В этом задании я изучал сайты рестрикции для уже известных для Kibdelosporangium phytohabitans KLBMP1111 рестриктаз, а также смотрел недопредставленность сайтов рестрикции для других рестриктаз типа II.
Судя по этому сайту у бактерии известно два сайта рестрикции: CCGCGG и GCCGGC. Чтобы узнать, насколько эти сайты недопредставлены, я скачал геном этой бактерии из NCBI. Эти сайты и геном бактерии я подал на вход программе cbcalc с опцией --burge. Получился файл out.tsv. Судя по этому сайту, сайт CCGCGG имеет контраст (отношение наблюдаемого количества сайтов к ожидаемому) составляет 0.941, а GCCGGC – 0.660. При пороге 0.8 недопредставленным является только GCCGGC.
Чтобы узнать, какие из экспериментально проверенных эндонуклеаз специфичны к этому сайту, я написал скрипт на Python. Список всех таких рестриктаз я записал в файл RM.tsv.
Теперь нужно было разобраться со всеми известными сайтами рестрикции для рестриктаз типа II. Для начала я написал скрипт, который просто достаёт из таблицы с рестриктазами последовательности сайтов рестрикции. stdout этого скрипта я перенаправил в cbcalc. Получился файл out2.tsv. Этот файл большой, поэтому чтобы отобрать сайты с контрастом ниже порога (0.8) я написал ещё один скрипт. Теперь есть файл out3.tsv, в котором есть только строчки из out2.tsv в которых контраст ниже 0.8.

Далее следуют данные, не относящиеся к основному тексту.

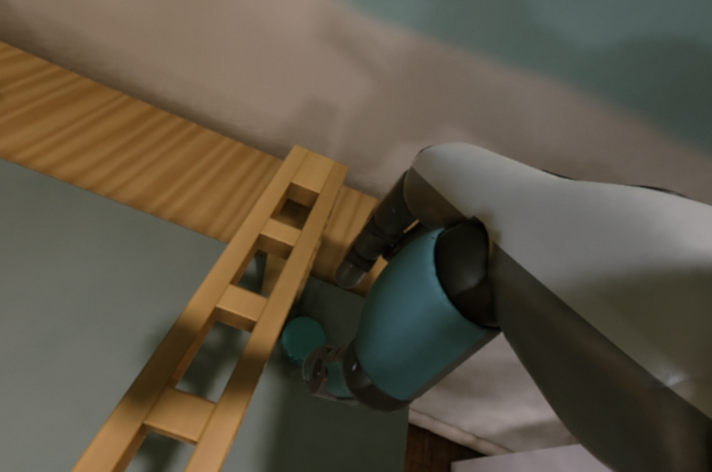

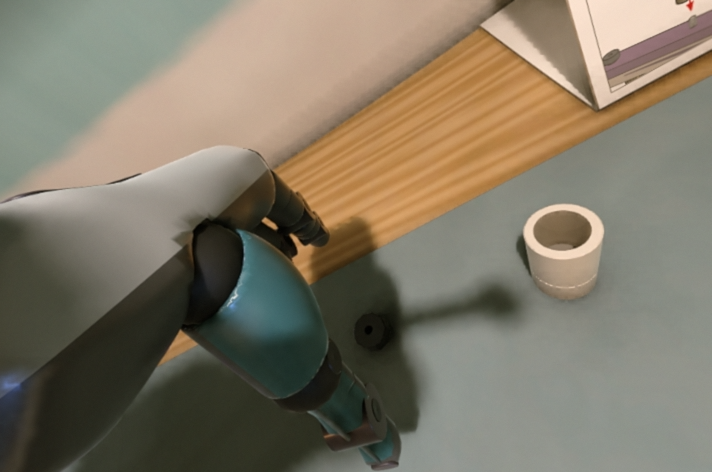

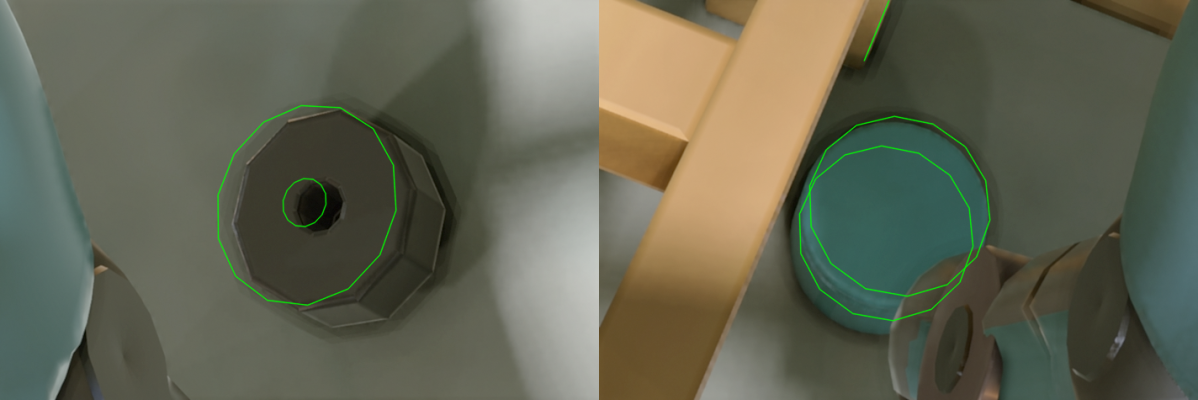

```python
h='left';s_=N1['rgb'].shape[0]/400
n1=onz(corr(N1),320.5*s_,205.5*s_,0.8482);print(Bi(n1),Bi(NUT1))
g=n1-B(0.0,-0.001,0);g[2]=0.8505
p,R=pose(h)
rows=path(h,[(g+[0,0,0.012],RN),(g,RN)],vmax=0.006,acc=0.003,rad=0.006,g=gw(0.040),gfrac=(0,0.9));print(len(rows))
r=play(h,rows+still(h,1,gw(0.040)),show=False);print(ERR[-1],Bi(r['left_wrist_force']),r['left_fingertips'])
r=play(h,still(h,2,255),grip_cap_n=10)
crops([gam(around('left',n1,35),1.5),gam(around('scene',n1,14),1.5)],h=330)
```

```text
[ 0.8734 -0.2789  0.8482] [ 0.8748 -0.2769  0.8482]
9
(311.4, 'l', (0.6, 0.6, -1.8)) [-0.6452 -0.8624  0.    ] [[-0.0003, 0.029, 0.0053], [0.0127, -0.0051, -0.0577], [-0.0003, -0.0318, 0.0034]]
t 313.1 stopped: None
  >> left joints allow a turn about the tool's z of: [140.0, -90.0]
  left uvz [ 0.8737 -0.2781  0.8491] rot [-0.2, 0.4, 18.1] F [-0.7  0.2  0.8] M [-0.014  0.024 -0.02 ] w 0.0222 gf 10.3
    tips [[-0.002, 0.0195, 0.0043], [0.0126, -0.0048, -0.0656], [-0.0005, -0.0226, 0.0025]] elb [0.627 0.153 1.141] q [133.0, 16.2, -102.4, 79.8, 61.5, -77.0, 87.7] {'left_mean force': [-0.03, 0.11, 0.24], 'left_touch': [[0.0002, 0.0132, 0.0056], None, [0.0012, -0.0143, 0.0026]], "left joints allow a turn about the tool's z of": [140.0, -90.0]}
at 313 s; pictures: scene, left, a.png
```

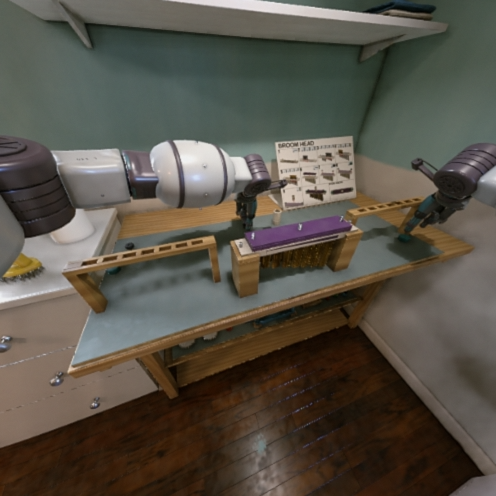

Наконец, чтобы получить список всех экспериментально проверенных рестриктаз, мне пришлось написать ещё один скрипт. Полученный список представлен в файле RM.tsv.

PSI-Blast

В этом задании нужно было искать семейство гомологичных белков для O05886 с помощью PSI-BLAST. В ходе выполнения этого задания я запустил 10 итераций PSI-BLAST на стандартных настройках по swissprot и по ходу дела заполнял таблицу. За десять итераций поиск так и не стабилизировался, а добавлял всё больше и больше последовательностей. Видимо, эти белки образуют не очень консервативное семейство белков, либо не образуют семейство вообще.